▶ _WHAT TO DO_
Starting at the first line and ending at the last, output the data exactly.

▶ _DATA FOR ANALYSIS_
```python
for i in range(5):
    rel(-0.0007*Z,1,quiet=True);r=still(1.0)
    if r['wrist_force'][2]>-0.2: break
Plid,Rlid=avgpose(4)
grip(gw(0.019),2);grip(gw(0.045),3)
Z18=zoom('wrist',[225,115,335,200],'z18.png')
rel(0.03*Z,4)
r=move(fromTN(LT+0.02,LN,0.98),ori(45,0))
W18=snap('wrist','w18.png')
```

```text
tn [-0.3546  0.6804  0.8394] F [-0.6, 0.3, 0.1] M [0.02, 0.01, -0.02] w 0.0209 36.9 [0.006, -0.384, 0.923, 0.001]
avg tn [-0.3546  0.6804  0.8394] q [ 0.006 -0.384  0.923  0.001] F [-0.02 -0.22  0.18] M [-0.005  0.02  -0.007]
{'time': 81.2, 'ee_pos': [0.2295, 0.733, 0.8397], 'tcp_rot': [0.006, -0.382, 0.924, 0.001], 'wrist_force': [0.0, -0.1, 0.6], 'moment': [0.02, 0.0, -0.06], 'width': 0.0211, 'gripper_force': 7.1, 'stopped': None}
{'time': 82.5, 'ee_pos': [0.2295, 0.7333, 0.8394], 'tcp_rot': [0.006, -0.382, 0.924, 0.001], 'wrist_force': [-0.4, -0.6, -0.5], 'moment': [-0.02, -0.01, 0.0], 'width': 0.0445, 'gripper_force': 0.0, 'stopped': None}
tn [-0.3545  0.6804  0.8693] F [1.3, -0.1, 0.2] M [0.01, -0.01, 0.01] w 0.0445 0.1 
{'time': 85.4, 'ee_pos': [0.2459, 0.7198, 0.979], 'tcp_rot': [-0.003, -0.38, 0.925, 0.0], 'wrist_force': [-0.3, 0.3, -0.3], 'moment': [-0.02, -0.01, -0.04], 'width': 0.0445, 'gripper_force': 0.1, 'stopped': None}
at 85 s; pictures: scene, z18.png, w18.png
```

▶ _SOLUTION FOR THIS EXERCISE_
```python
for i in range(5):
    rel(-0.0007*Z,1,quiet=True);r=still(1.0)
    if r['wrist_force'][2]>-0.2: break
Plid,Rlid=avgpose(4)
grip(gw(0.019),2);grip(gw(0.045),3)
Z18=zoom('wrist',[225,115,335,200],'z18.png')
rel(0.03*Z,4)
r=move(fromTN(LT+0.02,LN,0.98),ori(45,0))
W18=snap('wrist','w18.png')
```

```text
tn [-0.3546  0.6804  0.8394] F [-0.6, 0.3, 0.1] M [0.02, 0.01, -0.02] w 0.0209 36.9 [0.006, -0.384, 0.923, 0.001]
avg tn [-0.3546  0.6804  0.8394] q [ 0.006 -0.384  0.923  0.001] F [-0.02 -0.22  0.18] M [-0.005  0.02  -0.007]
{'time': 81.2, 'ee_pos': [0.2295, 0.733, 0.8397], 'tcp_rot': [0.006, -0.382, 0.924, 0.001], 'wrist_force': [0.0, -0.1, 0.6], 'moment': [0.02, 0.0, -0.06], 'width': 0.0211, 'gripper_force': 7.1, 'stopped': None}
{'time': 82.5, 'ee_pos': [0.2295, 0.7333, 0.8394], 'tcp_rot': [0.006, -0.382, 0.924, 0.001], 'wrist_force': [-0.4, -0.6, -0.5], 'moment': [-0.02, -0.01, 0.0], 'width': 0.0445, 'gripper_force': 0.0, 'stopped': None}
tn [-0.3545  0.6804  0.8693] F [1.3, -0.1, 0.2] M [0.01, -0.01, 0.01] w 0.0445 0.1 
{'time': 85.4, 'ee_pos': [0.2459, 0.7198, 0.979], 'tcp_rot': [-0.003, -0.38, 0.925, 0.0], 'wrist_force': [-0.3, 0.3, -0.3], 'moment': [-0.02, -0.01, -0.04], 'width': 0.0445, 'gripper_force': 0.1, 'stopped': None}
at 85 s; pictures: scene, z18.png, w18.png
```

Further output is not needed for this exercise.